It's arguable, though, how much value stereo speakers really provide when they're so close together, and when they're restricted to only one edge of the iPad. After all, hold it in landscape to watch a movie or TV show, and you can enjoy stereo coming from just one side. In an ideal world, there's be speakers on all four sides, so no matter which way you hold it, it could intelligently project sound from both sides. Maybe one day?

There is one big advantage to having speakers on either side of the Lightning connector - you no longer have to worry about how you hold the iPad Air in landscape mode.

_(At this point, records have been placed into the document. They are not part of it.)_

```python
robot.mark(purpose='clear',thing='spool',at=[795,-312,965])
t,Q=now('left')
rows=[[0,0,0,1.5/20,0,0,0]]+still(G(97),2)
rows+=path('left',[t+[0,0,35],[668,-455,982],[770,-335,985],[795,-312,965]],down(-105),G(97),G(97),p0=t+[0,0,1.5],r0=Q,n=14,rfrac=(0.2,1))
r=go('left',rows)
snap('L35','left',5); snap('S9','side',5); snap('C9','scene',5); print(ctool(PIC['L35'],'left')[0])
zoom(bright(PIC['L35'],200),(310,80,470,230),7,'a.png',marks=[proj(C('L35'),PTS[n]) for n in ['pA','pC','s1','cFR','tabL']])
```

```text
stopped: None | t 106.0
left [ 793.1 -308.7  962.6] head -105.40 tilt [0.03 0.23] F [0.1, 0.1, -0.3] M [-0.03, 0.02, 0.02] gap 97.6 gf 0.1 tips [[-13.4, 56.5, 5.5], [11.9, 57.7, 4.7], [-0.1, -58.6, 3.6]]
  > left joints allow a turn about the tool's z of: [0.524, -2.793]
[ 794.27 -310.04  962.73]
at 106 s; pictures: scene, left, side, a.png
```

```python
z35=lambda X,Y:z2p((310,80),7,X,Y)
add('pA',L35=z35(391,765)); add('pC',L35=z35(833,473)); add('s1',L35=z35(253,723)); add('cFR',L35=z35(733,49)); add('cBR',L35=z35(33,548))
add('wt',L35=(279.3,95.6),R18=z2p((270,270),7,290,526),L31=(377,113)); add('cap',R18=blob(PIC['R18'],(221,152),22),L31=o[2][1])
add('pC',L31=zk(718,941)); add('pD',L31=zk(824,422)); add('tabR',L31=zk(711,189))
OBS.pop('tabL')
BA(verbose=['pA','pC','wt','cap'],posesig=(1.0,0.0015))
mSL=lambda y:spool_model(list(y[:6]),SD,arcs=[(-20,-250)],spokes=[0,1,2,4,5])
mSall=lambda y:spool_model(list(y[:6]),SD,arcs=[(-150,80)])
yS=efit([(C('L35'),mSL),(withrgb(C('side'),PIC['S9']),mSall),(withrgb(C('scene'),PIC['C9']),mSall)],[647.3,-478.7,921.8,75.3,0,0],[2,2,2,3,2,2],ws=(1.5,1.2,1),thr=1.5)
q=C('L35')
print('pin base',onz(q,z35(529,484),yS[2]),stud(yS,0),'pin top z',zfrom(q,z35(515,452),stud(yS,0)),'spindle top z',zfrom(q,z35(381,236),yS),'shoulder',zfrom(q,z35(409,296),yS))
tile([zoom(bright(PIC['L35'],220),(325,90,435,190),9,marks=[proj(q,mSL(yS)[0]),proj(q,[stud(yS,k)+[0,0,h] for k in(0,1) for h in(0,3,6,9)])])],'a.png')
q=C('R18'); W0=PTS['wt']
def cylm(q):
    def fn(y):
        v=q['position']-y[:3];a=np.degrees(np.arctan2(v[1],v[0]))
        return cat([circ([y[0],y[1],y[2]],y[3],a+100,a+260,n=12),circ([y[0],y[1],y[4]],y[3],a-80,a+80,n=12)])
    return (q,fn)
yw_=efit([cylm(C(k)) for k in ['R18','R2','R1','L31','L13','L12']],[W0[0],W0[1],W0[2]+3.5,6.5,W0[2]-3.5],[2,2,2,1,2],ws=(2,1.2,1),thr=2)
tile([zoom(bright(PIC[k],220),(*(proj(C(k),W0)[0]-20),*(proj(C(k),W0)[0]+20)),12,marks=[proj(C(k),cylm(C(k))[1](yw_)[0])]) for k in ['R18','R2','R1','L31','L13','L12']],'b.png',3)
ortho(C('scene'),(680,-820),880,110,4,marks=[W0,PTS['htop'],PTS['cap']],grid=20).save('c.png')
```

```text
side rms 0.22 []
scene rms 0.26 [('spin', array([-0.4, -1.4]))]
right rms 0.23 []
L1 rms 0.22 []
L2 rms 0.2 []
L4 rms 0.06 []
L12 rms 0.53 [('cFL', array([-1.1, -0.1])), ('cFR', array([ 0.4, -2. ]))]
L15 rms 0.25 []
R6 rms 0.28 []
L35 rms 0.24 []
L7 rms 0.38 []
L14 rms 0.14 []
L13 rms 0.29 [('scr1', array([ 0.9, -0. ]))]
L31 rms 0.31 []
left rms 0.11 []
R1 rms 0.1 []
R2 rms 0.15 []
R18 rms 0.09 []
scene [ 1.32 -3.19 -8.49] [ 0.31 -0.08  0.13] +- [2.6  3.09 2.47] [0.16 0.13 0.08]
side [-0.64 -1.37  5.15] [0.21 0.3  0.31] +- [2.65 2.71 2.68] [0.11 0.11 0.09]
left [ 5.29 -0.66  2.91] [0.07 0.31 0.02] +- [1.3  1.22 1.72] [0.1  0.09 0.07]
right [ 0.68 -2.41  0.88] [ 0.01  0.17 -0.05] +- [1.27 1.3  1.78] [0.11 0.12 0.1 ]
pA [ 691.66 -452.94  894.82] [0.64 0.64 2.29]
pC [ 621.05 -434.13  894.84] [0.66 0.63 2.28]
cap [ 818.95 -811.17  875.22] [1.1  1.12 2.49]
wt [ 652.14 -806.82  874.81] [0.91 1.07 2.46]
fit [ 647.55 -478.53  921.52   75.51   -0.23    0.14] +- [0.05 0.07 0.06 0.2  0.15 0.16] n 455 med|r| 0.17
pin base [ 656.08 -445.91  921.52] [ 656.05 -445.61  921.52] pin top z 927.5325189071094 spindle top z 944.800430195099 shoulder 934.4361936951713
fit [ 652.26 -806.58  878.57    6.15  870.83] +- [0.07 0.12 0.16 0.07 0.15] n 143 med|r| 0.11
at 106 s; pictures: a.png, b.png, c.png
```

With the previous generation full-sized iPad, holding it with the speaker side down meant your hand had a high likelihood of covering it, effectively killing the sound. Now, even if and when you cover one speaker, the other still comes through loud and clear.

Speaking of loud and clear, the iPad Air also doubles up on microphones. That allows iOS to pick the best mic possible for FaceTime, Siri, and other use-cases, and employ the other one for noise cancellation. The result is better audio capture in a wider variety of situations. Now all we need is some of that hot, iPhone-style, beam-forming action.

iPad Air Apple A7 64-bit performance

Everything you need to know about Apple's all-new 64-bit A7 system-on-a-chip, and the next generation Cyclone processor

The iPad Air shares Apple's new, unified mobile chipset platform - the Apple A7. Previously, full-sized iPads required a special variant of Apple's in-house chipsets in order to push around their massive 2048x1536 Retina displays. The A5X quad-core GPU on the iPad 3 was barely up to the task and Apple replaced it 6 months later with an Apple A6X, based on their first custom-CPU, the Swift. The monstrously powerful Apple A7 needs no puny X. It needs only its next-generation custom-CPU, the Cyclone, clocked ever-so-slightly faster, and a PowerFX Series 6 "Rogue" GPU - likely the G6430. It's 64-bit. It supports OpenGL ES 3.0. It includes an Apple M7 motion coprocessor. In Apple-parlance, it's a screamer.

The A7 is ridiculous in the iPhone 5s, a netbook-class chip stuffed into a phone-sized shell. It's not quite as ridiculous in the iPad Air, but it's still incredibly impressive. With it, iOS 7 flies, apps open instantly, and games like Infinity Blade 3 knock your eyeballs into the back of your skull. Perfunctory benchmark time. iPad Air on the left, last year's iPad 4 on the right.

Despite all this power, it doesn't get anywhere nearly as hot as the iPad 3 did, and its efficiency helps double iPad 4 performance even with the considerable decrease in volume. The inclusion of the M7 motion coprocessor helps here as well. While no one is likely to strap an iPad Air to their arm and go jogging, it could easily be in a backpack during a hike, excursion, or exploration. More importantly, it can be used to determine when the iPad isn't moving, so other services can be reduced in frequency or powered down, once again increasing efficiency.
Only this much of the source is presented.